Static and dynamic mechanical characteristics of 3D-Printed anisotropic basalt fiber-reinforced cement mortar

Three-dimensional (3D) printed mortar, represents an innovative approach to construction, utilizing additive manufacturing techniques, distinct from traditional reinforced concrete (RC) formwork methods. In this study, chopped basalt fibers, each 6 mm in length, were added to the mortar at different volume ratios (2.5 ‰, 5 ‰, 7.5 ‰, and 10 ‰). The printable properties of basalt fiber-reinforced cement mortar (BFRCM), such as the extrudability, fluidity, setting time, and buildability, were evaluated to determine the optimal mix for 3D printing applications.
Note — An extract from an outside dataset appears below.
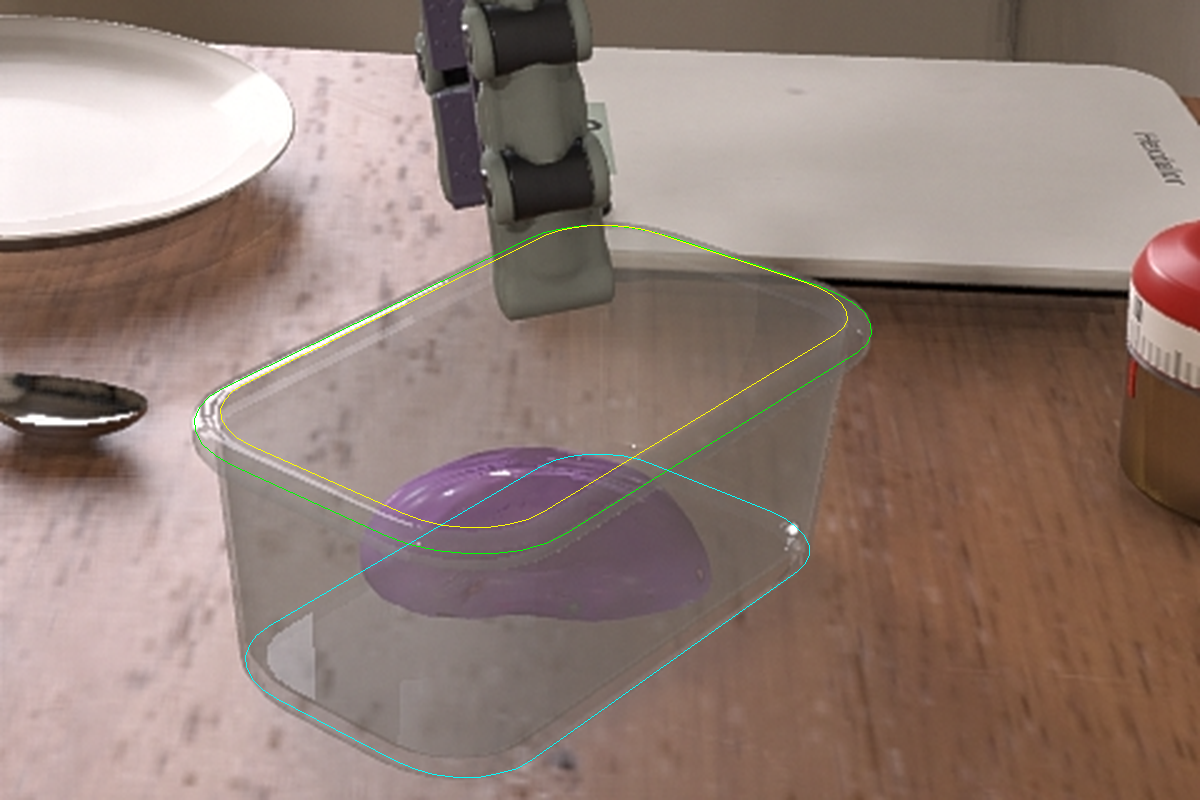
The compressive and flexural strengths of 3D-printed anisotropic specimens with those of mold-cast specimens after 28 days of wet curing were compared. Additionally, the dynamic mechanical properties under various impact conditions were assessed using both the drop-weight impact test and the stress reversal split Hopkinson pressure bar (SRSHPB) test. The findings revealed that a fiber ratio of 7.5 vol‰ resulted in the highest compressive and flexural strengths. It is noteworthy that the anisotropic mechanical properties of the 3D-printed specimens exhibited a considerable enhancement in strength in the load direction perpendicular to the printing side. However, the results of the dynamic strength tests revealed that the interlayer adhesion at the printing interfaces of the 3D-printed specimens was weaker than that of the mold-cast specimens in both the drop-weight impact test and the SRSHPB test.